Are there two groups which are categorically Morita equivalent but only one of which is simple

Categorically Morita equivalent groups were studied by Deepak Naidu in Categorical Morita equivalence for group-theoretical categories. He obtained there a complete description of Morita equivalent groups. It is also shown that simple groups are categorically Morita rigid.

I think an answer to your question is given in Naidu, Nikshych, and Witherspoon - Fusion subcategories of representation categories of twisted quantum doubles of finite groups, theorem 1.1.

Subcategories of the double $D(G)$ are given by pairs of normal subgroups $K$, $N$ in $G$ which centralize each other, together with the datum of a bicharacter $K\times N \to \mathbb C^\times$.

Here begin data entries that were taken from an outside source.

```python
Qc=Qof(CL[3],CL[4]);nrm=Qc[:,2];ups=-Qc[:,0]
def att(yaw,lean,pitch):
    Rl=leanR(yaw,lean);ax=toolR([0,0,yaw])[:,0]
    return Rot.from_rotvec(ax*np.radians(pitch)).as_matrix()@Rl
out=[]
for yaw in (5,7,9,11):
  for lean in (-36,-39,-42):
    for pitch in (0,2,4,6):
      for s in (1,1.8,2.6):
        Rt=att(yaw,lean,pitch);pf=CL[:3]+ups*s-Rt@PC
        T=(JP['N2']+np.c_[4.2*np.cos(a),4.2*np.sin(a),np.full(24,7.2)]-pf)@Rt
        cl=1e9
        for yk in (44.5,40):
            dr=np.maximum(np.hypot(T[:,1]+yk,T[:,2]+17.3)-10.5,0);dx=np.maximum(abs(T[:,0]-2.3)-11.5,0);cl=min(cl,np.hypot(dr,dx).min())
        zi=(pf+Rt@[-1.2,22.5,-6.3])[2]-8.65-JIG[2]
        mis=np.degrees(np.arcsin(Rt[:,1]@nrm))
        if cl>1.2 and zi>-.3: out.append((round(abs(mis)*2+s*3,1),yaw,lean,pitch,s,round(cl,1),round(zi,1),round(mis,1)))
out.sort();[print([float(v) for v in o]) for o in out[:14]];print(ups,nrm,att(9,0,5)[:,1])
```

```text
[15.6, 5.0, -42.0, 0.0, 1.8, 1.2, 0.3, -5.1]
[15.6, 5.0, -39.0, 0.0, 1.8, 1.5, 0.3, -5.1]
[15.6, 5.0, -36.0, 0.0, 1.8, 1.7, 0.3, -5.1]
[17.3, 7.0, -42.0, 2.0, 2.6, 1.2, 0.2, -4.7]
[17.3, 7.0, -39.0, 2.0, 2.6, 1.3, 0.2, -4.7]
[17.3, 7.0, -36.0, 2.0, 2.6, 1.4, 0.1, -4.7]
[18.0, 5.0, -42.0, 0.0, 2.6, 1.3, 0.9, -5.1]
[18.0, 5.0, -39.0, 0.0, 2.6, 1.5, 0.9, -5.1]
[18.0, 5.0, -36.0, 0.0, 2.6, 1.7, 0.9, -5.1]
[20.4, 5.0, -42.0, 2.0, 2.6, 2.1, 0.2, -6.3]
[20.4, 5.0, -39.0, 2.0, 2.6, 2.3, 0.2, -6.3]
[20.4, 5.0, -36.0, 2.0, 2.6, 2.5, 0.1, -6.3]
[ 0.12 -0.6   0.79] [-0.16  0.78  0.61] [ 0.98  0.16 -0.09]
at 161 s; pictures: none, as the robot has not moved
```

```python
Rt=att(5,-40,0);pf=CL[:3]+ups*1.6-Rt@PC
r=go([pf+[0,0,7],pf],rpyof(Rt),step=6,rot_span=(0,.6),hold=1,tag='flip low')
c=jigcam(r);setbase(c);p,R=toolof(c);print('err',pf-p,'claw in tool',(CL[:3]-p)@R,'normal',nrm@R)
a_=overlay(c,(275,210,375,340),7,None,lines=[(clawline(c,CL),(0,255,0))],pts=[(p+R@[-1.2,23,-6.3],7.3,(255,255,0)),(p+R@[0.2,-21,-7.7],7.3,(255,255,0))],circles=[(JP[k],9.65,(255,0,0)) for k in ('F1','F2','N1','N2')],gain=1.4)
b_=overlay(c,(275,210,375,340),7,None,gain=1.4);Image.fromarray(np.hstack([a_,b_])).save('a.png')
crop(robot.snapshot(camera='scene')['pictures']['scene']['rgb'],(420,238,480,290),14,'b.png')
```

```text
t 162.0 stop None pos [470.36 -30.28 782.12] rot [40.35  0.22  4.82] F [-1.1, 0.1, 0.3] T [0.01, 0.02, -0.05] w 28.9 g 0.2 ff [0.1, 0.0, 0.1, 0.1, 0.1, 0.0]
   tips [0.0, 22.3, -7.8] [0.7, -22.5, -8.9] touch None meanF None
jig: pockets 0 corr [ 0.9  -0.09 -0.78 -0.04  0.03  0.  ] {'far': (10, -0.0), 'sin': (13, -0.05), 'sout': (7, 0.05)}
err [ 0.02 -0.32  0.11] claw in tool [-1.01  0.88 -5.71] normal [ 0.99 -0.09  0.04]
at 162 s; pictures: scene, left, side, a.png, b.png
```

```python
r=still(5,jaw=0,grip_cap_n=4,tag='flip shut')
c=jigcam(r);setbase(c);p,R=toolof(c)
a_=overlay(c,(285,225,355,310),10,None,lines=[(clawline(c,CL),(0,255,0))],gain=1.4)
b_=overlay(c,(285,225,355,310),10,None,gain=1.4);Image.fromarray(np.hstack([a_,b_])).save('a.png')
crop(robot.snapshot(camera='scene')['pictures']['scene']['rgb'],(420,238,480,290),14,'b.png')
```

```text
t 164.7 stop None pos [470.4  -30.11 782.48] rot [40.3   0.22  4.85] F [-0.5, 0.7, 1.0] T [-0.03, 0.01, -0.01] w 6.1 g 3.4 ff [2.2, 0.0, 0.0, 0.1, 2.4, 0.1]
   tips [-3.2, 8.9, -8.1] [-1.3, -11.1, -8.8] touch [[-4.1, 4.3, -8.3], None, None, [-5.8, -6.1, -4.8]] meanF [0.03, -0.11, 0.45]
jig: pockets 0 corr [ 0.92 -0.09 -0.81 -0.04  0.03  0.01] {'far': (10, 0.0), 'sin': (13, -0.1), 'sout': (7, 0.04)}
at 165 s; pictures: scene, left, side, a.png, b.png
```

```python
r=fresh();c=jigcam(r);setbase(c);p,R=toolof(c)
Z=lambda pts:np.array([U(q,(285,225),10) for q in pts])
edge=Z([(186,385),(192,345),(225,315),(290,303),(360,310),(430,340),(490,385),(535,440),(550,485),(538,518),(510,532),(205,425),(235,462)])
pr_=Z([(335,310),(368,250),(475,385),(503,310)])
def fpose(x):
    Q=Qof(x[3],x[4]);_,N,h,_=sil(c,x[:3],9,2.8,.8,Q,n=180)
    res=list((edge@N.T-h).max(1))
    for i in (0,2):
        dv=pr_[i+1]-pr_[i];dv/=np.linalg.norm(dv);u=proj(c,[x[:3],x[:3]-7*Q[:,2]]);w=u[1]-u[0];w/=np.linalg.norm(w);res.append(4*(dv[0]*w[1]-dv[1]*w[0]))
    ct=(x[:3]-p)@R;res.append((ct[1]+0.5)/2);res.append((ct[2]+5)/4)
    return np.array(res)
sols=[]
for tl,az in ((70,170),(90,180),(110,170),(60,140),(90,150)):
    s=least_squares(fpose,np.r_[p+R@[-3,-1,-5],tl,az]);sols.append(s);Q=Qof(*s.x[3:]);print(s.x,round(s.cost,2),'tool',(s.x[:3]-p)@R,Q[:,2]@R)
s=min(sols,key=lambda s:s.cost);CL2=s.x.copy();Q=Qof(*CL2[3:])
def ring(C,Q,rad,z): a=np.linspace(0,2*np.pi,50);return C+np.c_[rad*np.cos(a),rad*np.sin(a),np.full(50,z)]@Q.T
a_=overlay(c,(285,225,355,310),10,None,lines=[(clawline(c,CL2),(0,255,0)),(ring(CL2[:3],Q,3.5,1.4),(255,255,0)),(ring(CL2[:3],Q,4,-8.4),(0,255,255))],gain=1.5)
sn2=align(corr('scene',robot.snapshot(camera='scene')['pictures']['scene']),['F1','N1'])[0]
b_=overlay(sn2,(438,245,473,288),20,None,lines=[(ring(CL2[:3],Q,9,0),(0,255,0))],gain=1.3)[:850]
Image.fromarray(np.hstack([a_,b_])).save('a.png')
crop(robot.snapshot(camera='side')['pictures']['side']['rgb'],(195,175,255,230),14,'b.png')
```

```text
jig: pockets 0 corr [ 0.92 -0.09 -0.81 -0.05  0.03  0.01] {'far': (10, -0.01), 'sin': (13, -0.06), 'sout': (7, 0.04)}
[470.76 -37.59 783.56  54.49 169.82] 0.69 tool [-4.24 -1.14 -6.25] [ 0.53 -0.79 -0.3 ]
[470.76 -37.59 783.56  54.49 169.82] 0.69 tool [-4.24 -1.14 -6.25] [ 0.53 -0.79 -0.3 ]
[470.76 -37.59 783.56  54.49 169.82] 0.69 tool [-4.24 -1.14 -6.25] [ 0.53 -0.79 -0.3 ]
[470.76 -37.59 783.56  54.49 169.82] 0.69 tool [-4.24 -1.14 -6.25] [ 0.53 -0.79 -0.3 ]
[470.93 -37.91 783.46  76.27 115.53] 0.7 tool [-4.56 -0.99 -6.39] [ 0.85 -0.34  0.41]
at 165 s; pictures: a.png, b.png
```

So in particular if $G$ has no normal subgroups and $H$ does, then you're going to find that $D(G)$ has no nontrivial subcategories, while $D(H)$ will (one can take $K$ the normal subgroup in $H$, $N=\{id\}$, and the bicharacter $K\to \mathbb C^\times$ to be trivial, I guess).

Wouldn't it follow that the quantum doubles of the two groups are isomorphic? Would this help to set the question? (Sorry for posting this as an answer, didn't manage to leave it as a comment).